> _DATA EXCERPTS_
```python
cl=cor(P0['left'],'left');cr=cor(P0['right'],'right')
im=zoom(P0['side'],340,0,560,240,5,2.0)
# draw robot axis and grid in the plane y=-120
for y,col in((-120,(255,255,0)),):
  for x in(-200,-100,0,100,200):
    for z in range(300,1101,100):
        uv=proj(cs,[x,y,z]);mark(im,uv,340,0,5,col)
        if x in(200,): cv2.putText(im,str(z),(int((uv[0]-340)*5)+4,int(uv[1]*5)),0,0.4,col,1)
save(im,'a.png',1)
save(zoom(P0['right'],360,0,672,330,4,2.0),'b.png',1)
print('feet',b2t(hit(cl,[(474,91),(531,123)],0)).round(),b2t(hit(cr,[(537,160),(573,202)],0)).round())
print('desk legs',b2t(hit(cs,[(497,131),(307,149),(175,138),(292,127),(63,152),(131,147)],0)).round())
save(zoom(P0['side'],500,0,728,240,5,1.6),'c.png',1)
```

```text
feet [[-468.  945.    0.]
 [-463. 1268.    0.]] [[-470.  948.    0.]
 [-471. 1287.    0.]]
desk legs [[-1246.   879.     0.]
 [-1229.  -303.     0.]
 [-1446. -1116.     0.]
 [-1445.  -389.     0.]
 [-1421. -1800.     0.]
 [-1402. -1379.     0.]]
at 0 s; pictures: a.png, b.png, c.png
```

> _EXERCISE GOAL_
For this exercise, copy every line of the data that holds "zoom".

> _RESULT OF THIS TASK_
im=zoom(P0['side'],340,0,560,240,5,2.0)
save(zoom(P0['right'],360,0,672,330,4,2.0),'b.png',1)
save(zoom(P0['side'],500,0,728,240,5,1.6),'c.png',1)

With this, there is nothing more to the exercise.